View classes contains the UI components that make up our application's user interface, including tables, labels, buttons, text boxes, etc. Views are also responsible for the layout of the UI components. Switching between views is tied to the history management within the presentation layer.

Views have no notion, or only have a very abstract notion, of the model. In our example, the view interface ItemsView<T> and its implementation ItemsViewImpl<T> are parameterized with the model class T as they are intended to display a list of items of type T. All concrete operations on items however are carried out via the presenter, which should implement the ItemsView.Presenter<T> interface.
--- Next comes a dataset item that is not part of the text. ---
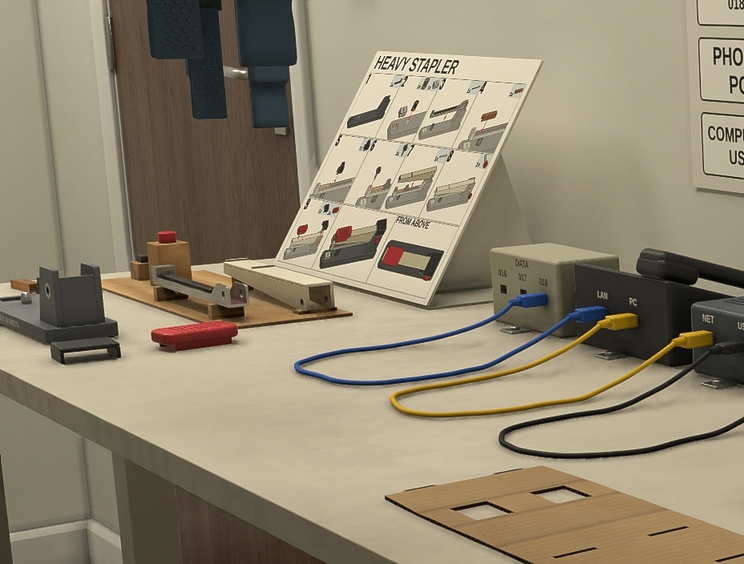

As an example, in ItemsViewImpl<T> items are displayed in a CellTable<T>. The item text is displyed in a column which is created with the following code:

    private Column<T, String> createTextColumn() {
        Column<T, String> col = new Column<T, String>(new EditTextCell()) {
            @Override
            public String getValue(T t) {
                return presenter.getText(t);
            }
        };
        col.setFieldUpdater(new FieldUpdater<T, String>() {
            @Override
            public void update(int index, T t, String value) {
                presenter.updateText(t, value);
                dataProvider.refresh();
            }
        });
        return col;
    }

Note that in the above code, getting or updating the item text is forwarded to the presenter, which is of course the only way it could be done since T is the parameter of the class and ItemsViewImpl<T> does not know its operations.

See:

Presenter

Presenter classes contain all of the application logic, including history management, view transition and RPC client / server communication. For every view there is usually a presenter to drive the view and handle events that are sourced from the UI widgets within the view.